Stéphanie Ledoux fait une démonstration de sa plateforme PIA à Joffrey Célestin-Urbain, président du Cyber Campus.
―Fiona Slous / AlliancyOrganiser l’incertitude
À mesure que les informations s’accumulent, la cellule se structure...ou pas. Les téléphones passent de main en main. Les échanges se tendent. Faut-il arrêter certains services pour protéger les satellites, au risque d’impacter les clients ? Frôler la compromission pour maintenir l’activité ? Les réactions divergent. Un groupe propose de basculer en mode sécurisé. Un autre préfère attendre davantage d’éléments. L’hésitation devient visible. “Attention à ne pas confondre vitesse et précipitation”, a insisté Guillaume Chereau. La remarque sonne comme un rappel à l’ordre. Dans ce type de crise, l’urgence est trompeuse. D’un côté, décider trop vite peut figer une mauvaise trajectoire. De l’autre, attendre trop longtemps peut laisser la situation se dégrader. Difficile de placer le curseur. Certains participants prennent du recul, structurent les échanges, imposent des points de situation. D’autres s’enfoncent dans le flux d’informations. La différence se creuse. Elle ne tient pas à la technique, mais à la capacité à organiser l’incertitude.

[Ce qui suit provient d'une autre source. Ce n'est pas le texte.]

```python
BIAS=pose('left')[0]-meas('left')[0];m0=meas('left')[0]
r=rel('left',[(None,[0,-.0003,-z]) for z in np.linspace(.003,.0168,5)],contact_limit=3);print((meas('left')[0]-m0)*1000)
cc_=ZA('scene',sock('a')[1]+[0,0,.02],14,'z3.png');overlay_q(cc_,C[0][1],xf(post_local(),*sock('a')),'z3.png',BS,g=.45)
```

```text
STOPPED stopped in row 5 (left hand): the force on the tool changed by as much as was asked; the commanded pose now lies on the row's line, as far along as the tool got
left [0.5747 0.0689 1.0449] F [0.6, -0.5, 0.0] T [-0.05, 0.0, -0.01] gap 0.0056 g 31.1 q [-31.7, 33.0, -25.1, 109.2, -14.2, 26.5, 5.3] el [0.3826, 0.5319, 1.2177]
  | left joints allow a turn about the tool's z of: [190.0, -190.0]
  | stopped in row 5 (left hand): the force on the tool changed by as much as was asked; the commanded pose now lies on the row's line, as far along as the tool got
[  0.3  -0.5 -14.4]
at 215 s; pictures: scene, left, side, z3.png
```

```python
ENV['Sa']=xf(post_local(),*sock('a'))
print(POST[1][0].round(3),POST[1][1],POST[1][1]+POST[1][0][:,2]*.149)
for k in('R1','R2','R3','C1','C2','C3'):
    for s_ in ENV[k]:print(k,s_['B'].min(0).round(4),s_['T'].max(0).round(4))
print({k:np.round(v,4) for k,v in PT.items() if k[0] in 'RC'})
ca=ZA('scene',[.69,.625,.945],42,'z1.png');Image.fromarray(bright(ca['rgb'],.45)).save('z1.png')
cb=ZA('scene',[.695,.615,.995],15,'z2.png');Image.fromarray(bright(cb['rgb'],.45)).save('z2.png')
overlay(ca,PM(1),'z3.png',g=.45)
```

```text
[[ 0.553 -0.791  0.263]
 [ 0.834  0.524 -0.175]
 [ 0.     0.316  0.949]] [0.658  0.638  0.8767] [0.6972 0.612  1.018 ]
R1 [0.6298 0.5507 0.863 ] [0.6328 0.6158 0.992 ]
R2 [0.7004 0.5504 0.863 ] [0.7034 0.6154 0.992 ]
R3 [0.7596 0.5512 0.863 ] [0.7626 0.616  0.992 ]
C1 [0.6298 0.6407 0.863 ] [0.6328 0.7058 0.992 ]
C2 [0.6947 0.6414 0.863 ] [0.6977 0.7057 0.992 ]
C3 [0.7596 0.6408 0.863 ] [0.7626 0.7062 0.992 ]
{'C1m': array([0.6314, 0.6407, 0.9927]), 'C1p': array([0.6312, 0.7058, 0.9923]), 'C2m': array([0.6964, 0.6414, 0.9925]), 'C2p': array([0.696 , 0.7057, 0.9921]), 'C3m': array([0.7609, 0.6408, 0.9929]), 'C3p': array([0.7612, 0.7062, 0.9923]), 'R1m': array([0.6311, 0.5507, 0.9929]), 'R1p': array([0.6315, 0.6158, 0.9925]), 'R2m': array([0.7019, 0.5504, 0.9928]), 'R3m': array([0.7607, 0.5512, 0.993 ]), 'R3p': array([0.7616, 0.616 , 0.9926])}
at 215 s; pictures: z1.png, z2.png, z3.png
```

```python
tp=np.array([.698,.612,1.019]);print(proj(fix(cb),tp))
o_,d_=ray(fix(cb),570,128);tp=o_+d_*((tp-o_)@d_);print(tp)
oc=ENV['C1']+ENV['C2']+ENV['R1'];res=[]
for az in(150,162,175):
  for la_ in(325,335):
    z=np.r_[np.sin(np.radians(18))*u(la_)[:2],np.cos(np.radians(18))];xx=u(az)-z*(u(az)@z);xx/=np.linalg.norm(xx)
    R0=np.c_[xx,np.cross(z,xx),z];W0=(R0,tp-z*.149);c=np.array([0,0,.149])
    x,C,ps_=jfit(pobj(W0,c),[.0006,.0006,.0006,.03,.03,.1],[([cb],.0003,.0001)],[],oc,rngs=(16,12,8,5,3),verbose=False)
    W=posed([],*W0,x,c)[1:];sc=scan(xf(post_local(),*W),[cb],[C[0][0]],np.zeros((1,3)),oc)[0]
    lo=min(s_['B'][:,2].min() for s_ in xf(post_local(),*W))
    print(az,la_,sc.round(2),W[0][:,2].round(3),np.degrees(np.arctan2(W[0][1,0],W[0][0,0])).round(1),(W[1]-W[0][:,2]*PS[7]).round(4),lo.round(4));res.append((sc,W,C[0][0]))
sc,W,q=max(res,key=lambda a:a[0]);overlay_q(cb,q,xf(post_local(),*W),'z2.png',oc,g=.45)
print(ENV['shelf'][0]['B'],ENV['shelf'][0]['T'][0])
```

Le bruit informationnel s’invite
Dans la salle, les postures pragmatiques s’effondrent face aux turbulences. Sur les réseaux simulés, les publications s’enchaînent. Commentaires, spéculations, accusations. Au milieu du tumulte, un nom finit par surgir : SaxX, hacker connu pour ses révélations de fuites et ses commentaires des attaques en temps réel. Ici, il est recréé pour l’exercice, avec ses codes et son ton. “On s’inspire de figures connues de l’écosystème pour recréer des réactions crédibles en ligne”, a expliqué Guillaume Chereau. L’effet est immédiat. Les participants ne gèrent plus seulement une crise interne. Ils font face à un récit qui évolue en temps réel. Répondre, c’est prendre le risque d’alimenter la polémique. Ne rien dire, c’est laisser le terrain libre. Certains rédigent des éléments de langage. D’autres préfèrent attendre. L’incertitude gagne aussi la communication. Et dans cet espace, le temps ne joue plus en faveur de l’organisation. Lorsque l’exercice s’interrompt, rien n’est réellement clos. Les satellites sont toujours en orbite. Les vulnérabilités aussi. Les décisions prises restent imparfaites. Ce qui subsiste, c’est une tension. Celle d’un modèle qui repose sur des dépendances difficilement maîtrisables. “Les scénarios qu’on connaît ne sont plus ceux auxquels on va devoir se préparer”, a estimé Stéphanie Ledoux. Dans cette salle du FIC, l’exercice n’a pas cherché à reproduire une crise réaliste. Il a montré qu’elle l’était déjà.
"Les tensions avec les États-Unis s'intensifient", le faux journal télévisé d'Alcyconie absorbe les participants.